2.1 Allow sufficient time to accommodate the slowest users
Operations such as choosing from a list of options or inputting information should not be cancelled or interrupted by system prompts until even the slowest users have had sufficient time to complete the operation. This applies equally to telephone interfaces and Interactive Voice Response (IVR) or voicemail services.
Completing a task can require users to carry out a number of separate activities. These may include listening to or reading prompts and instructions, understanding prompts and instructions, choosing the appropriate action, recalling information and making inputs. Each of these activities will take some time. Different users will require different amounts of time, depending on their abilities and confidence.
For spoken instructions, users who have poor hearing may have to listen to them very carefully a few times before they can understand them fully. For written instructions, users who have poor reading skills or have difficulty understanding written text may have similar problems.

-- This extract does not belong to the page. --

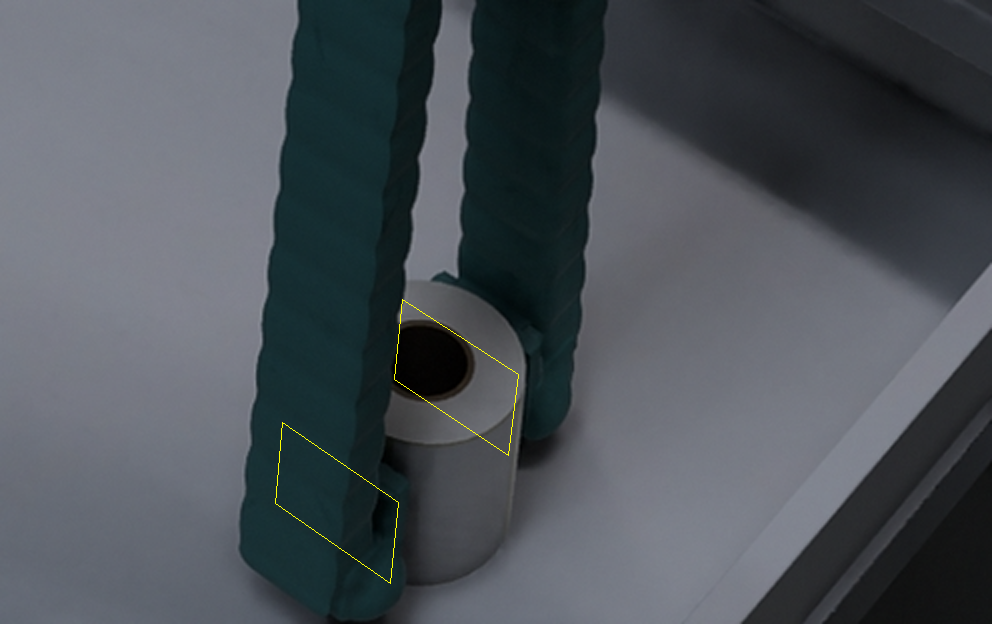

Choosing the appropriate action will take longer for users who have an intellectual impairment. Confusion sometimes results if the user has even minor or temporary cognitive limitations. Navigating menu systems may be particularly difficult for people with cognitive impairments.Recalling information such as PIN numbers or personal details is more difficult for many older users or people who are tired or stressed.Making inputs by selecting phone keys or pressing buttons can take much longer for users who have physical difficulties. It can be very frustrating to be constantly prompted to complete a task and the stress that this can cause makes it even more difficult for the user. Ultimately, the worst thing is to be timed out after a lengthy process and asked to start again.
Directions and Techniques
Allow up to 10 times the average response time in order to accommodate the slowest users
To accommodate the slowest users, a good rule of thumb is to allow up to 10 times the average response time for each individual activity - listening, understanding, choosing, recalling information and making inputs. Use timeouts only where necessary and reminders only where helpful.
Use a dial-out buffer
A dial-out buffer is a memory buffer that holds a number until a Dial or Send key is pressed. This enables the user to take as long as they need to enter the number and to dial it when they are ready.

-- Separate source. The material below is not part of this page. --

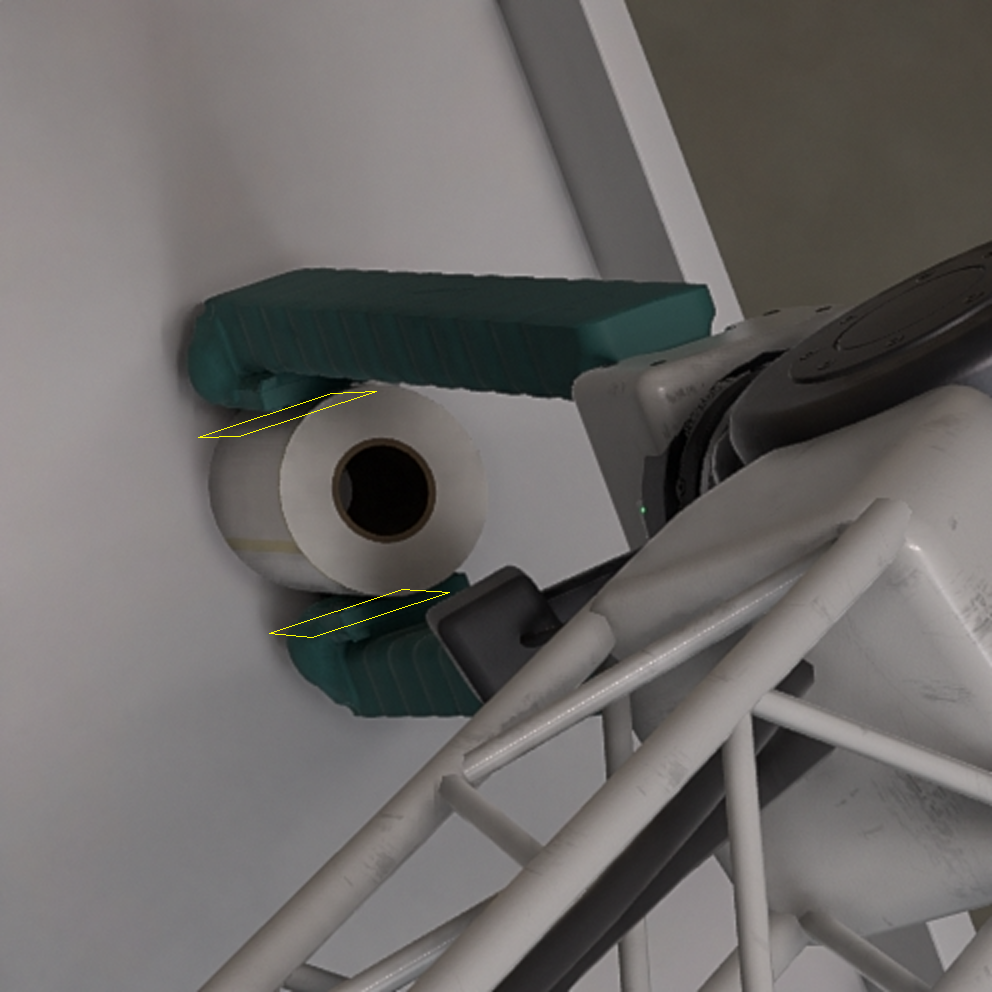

Allow user-selectable settings.
Applying the previous techniques should result in an interface that suits all users. However, in some cases, what is best for one group of users is not necessarily best for all. If this is the case, it may help if the interface can be adapted by the user, or automatically for the user, to fit their individual capabilities. For example, users who need more time to read, listen, think and act could choose longer timeouts and no reminders, whilst users who are quick may prefer to have shorter timeouts for security. The choice could be made by the user selecting from a number of displayed options. Alternatively, information required to switch automatically could be encoded at the user's request in their user profile or on a smart card or SIM card.

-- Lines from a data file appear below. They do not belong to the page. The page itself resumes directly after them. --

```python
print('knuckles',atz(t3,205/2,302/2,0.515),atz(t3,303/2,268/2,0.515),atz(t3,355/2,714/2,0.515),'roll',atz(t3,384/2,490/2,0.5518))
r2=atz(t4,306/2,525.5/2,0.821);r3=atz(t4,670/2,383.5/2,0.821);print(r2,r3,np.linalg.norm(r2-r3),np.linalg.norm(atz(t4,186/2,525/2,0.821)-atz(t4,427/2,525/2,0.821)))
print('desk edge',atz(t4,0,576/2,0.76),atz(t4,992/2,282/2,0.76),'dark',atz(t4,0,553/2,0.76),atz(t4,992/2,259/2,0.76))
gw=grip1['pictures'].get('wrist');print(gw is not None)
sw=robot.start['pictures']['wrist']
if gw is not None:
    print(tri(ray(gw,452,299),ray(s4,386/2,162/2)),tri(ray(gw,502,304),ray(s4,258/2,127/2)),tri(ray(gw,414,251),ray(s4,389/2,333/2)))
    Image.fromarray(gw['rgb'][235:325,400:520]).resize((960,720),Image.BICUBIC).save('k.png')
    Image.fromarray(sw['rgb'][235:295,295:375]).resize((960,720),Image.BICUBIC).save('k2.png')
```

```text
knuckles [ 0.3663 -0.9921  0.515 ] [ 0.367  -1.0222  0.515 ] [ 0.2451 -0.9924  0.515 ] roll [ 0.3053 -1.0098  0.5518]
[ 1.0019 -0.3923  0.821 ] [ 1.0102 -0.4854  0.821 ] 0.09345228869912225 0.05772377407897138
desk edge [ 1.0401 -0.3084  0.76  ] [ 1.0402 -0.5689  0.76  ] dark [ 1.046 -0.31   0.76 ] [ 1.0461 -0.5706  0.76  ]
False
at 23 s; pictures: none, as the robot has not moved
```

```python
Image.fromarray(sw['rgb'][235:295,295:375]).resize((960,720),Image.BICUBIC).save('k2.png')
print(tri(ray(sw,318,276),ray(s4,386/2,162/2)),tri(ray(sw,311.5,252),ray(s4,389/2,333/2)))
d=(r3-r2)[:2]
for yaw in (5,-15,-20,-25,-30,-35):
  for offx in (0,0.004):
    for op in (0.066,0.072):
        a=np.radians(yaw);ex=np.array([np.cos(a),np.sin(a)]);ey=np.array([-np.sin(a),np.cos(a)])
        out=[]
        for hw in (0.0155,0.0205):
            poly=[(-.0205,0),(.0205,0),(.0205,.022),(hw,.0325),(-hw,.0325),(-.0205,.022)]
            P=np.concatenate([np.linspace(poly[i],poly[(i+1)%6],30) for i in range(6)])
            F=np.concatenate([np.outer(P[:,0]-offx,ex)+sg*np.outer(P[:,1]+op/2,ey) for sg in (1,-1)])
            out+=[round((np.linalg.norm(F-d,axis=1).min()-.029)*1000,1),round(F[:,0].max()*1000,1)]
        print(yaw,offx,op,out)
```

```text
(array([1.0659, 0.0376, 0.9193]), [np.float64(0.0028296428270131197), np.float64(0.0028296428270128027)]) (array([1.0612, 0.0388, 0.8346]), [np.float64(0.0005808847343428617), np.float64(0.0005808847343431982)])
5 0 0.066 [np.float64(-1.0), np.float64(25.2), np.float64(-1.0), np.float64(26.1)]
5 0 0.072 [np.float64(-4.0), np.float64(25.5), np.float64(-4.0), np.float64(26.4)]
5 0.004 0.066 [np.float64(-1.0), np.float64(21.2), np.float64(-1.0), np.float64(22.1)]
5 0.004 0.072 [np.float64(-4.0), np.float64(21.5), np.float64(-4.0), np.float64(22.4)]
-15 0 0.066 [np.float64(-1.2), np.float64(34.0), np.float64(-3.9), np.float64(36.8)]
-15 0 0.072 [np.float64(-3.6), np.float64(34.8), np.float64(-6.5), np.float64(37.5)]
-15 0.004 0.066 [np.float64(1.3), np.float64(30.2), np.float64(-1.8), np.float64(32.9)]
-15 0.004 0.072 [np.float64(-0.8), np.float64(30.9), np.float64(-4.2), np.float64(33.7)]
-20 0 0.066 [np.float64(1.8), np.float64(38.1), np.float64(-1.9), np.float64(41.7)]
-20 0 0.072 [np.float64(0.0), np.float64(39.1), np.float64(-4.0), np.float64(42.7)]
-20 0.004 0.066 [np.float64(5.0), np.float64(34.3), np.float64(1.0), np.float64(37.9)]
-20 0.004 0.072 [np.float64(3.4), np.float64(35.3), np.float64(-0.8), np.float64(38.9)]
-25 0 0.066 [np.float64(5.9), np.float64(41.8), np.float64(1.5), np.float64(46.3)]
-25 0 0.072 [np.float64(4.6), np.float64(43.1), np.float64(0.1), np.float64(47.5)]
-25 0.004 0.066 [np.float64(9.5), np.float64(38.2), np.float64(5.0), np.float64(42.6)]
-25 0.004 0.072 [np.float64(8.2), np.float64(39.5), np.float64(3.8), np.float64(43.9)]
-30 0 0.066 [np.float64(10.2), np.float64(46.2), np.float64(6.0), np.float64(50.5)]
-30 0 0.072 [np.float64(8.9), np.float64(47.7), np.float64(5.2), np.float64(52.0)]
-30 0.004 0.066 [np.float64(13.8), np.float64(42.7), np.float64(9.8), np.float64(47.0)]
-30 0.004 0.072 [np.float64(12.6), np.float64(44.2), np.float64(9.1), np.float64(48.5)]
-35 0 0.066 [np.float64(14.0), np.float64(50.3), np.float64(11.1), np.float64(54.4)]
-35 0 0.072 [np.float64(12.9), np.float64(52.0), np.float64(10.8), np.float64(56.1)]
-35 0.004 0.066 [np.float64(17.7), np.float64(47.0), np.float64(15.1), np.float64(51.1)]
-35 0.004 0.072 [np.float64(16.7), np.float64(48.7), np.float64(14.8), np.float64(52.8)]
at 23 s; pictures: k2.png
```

How you could check for this:
Gather time-to-task data
During user tests or after a first release, it is possible to gather data from a broad range of users about how long they take over each activity - reading and understanding, choosing, recalling information and making inputs. This can then be used to produce more accurate rules determining how long to allow. However, this should only be done by trained statisticians and the amount of data required for statistically significant calculations will be quite large.